Are Smart Phones Creating Stupid People?

A simple maths equation. The spelling of a polysyllabic word. A news story you heard yesterday and can’t recall. We instinctively reach for our phones and find the answer to our thoughts in seconds, without so much as a neuron disturbed in our brains.

Is this impulse to use our phones a symbol of intelligence, for knowing to utilise the tools we have acquired? Or, could it be making us lazy and reliant on technology to perform tasks that we no longer have the cognitive ability to do.

The association between substantial smartphone use and lowered intelligence has been studied in recent research by the University of Waterloo in Ontario. The study focused on 660 smartphone users and compared the way in which analytical thinkers and intuitive thinkers used their smartphones. Their findings showed that intuitive thinkers (those who rely on gut feeling and instinct to make decisions) more often than not use their phone’s search engines to find a solution rather than their own brainpower; whereas the analytical thinkers tended to give more thought to solving problems themselves.

It is difficult to decipher if this is a problem with mankind as a whole, or just a problem with those personalities categorised as intuitive. How many of us would say we are intuitive thinkers, and will this number keep rising as smartphones continue to dominate how we live?

Gordon Pennycock, co-lead of the study, said “this means that people may look up information that they already know or could learn, but are unwilling to make the effort to actually think about it.”

So, can we infer that smartphones are making intuitive thinkers lazy? Nathanial Barr, the second co-lead in the research described people using Smartphone’s as “an extended mind.”

Take a second to have a look around you. How many people have a smartphone as an extension of their arm, let alone their mind, right now? This is damaging our IQ, as well as our social skills. Since the mobile revolution, our attention span has dropped from 12 seconds to just 8 seconds – we now have a shorter attention span than a goldfish!

If you are a millennial reading this, you may be familiar with the term ‘technophobe’. You likely use it to describe your parents, grandparents, or anyone senior to you for their inability to work smartphones, or perceived fear of this technology. We may laugh at their unfounded fears and ignorance to handheld technology, but ask yourself this; can your brain calculate the same equation that they can, without reaching for the nearest iPhone calculator? Would you be able to sit and write a letter in perfect form without the need to consult your old friend auto-correct? Unfortunately, I think the answer would be a resounding negative.

Smartphones aren’t just creating lazy brains, they are creating tired brains. Our ability to sleep is directly affected through our usage of smartphones, which could lower our IQ by an average of 15 points. The less sleep we get, the more impact on our capacity to commit information to memory. This may be why we seem to find ourselves reverting back to Google for information we have previously processed, but have difficulty remembering.
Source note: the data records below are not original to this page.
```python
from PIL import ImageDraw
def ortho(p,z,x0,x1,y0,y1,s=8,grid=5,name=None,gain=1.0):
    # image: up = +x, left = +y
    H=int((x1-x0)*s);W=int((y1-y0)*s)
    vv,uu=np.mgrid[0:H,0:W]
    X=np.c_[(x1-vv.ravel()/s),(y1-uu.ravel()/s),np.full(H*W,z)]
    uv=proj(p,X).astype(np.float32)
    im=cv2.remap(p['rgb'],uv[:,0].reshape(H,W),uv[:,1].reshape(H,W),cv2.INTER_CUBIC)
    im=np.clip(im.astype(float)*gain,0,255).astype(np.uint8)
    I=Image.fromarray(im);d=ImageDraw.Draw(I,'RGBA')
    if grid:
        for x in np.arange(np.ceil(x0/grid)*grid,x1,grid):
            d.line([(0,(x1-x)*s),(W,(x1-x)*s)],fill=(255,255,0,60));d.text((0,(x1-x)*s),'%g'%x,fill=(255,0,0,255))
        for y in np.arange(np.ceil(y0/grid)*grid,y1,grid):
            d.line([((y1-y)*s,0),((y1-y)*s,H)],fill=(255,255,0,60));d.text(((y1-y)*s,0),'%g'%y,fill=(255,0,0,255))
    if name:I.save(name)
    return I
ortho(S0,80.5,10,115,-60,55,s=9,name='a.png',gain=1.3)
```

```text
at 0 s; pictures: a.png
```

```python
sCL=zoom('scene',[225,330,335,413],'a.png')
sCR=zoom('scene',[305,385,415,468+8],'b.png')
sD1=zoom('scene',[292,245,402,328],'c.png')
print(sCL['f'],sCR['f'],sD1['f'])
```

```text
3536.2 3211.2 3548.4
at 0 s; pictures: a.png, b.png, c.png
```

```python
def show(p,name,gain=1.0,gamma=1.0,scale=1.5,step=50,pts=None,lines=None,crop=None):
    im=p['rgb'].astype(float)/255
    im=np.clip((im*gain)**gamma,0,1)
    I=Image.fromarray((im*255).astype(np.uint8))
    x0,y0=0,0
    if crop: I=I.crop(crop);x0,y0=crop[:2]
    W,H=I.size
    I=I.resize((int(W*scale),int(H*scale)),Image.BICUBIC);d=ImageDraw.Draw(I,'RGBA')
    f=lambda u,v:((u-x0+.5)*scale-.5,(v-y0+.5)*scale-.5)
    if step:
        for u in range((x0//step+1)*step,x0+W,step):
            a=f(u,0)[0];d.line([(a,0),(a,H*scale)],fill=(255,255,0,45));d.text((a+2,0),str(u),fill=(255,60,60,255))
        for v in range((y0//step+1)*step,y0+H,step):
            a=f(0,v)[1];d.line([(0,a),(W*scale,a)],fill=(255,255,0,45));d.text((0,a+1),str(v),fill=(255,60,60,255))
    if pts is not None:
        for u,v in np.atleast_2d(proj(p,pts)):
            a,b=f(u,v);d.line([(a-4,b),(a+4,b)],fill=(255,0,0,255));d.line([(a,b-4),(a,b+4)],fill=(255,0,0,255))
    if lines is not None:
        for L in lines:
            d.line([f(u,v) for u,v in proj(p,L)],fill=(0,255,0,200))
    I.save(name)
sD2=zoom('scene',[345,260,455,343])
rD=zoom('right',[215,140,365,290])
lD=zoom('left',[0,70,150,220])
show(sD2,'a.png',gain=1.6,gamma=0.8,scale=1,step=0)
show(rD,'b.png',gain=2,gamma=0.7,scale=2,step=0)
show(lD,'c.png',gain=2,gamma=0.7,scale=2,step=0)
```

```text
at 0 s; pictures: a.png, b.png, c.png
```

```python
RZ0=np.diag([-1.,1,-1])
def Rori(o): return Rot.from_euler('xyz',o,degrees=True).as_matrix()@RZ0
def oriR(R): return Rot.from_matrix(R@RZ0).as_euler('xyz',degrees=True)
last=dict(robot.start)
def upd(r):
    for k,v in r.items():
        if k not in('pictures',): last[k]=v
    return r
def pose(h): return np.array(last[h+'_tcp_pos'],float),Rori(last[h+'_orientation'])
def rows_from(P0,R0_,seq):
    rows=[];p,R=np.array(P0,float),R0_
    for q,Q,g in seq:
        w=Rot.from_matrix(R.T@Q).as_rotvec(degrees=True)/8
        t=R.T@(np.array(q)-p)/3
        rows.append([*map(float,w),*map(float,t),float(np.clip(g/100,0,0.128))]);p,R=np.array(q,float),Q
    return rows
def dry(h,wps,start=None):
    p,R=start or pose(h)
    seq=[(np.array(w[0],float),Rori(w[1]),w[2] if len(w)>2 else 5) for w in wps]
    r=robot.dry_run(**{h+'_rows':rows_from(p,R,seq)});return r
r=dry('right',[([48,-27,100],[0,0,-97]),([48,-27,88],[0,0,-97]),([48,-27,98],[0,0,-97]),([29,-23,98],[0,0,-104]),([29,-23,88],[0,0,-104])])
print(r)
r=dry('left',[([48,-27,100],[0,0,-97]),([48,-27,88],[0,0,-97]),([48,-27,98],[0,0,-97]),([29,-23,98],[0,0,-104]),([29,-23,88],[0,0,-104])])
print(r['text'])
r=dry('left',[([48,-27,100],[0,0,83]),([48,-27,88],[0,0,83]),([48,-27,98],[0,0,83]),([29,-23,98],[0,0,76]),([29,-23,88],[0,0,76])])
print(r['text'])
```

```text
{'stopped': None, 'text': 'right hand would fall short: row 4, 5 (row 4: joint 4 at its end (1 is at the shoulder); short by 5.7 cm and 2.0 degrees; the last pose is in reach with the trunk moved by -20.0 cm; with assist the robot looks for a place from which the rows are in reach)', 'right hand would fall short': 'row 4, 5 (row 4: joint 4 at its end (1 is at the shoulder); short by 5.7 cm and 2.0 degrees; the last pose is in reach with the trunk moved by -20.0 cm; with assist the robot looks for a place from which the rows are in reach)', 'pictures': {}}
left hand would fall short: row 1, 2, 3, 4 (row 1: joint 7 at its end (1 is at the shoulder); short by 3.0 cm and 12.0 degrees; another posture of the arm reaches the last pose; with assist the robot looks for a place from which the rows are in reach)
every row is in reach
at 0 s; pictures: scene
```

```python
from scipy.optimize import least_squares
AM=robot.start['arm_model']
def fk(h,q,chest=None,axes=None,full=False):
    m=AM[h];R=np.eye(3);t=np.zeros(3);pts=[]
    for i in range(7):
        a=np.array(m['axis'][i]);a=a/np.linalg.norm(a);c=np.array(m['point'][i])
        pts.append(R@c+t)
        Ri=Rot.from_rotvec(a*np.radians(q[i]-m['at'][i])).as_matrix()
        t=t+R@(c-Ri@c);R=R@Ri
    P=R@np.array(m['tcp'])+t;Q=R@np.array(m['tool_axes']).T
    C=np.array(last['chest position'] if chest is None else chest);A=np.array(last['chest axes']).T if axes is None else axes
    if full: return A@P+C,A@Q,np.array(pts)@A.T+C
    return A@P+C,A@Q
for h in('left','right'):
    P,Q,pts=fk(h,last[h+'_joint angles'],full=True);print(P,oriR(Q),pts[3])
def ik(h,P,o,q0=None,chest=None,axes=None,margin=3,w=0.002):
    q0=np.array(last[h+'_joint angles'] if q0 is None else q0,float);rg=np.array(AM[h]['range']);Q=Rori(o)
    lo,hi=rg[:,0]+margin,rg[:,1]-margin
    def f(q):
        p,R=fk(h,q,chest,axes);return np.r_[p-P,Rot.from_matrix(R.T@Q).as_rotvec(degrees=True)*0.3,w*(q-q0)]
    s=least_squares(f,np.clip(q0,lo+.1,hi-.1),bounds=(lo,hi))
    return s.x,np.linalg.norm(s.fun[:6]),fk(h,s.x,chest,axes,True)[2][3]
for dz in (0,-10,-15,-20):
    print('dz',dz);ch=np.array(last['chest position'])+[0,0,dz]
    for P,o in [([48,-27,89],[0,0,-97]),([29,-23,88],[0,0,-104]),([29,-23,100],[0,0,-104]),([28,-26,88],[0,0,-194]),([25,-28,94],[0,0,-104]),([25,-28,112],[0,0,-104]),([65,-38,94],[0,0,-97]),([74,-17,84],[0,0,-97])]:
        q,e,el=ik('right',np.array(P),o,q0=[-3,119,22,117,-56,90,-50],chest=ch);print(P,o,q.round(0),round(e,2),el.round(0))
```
On the other hand, it could be argued that smartphones give us access to a whole new realm of educational materials that we would never have been able to make use of before the mobile revolution. For the youth of today, e-learning comes naturally, with apps for revision, Google Translate aiding multilingualism, and even apps to help you pass your driving theory test. Interactive learning can be more productive than traditional textbook education. Mobile education allows students to personalise their learning and be more flexible with where and when they can learn.

Daisy Whitehead, a London office worker who is learning to drive, stated,

“From just a touch of a smartphone screen, I am able to practice the theory test whenever I have time, wherever I am,” she says. “I no longer need to carry heavy books and try to read on crowded tubes.”

It is worth considering that our minds have evolved so rapidly, and in fact become so unequivocally intelligent that we now don’t even need to think about how we source information, we just do it. Surely, this demonstrates intelligence, rather than stupidity.

Our inability to stop scrolling, glancing, and searching on our smartphones has become the norm – a worldwide habit that we are unlikely to break. It is just a question of whether we use our new-found handheld technology for educational advancement, or if we allow it to hinder our minds and incite laziness – the choice is in the hands of the iPhone user (unsurprisingly, along with the iPhone).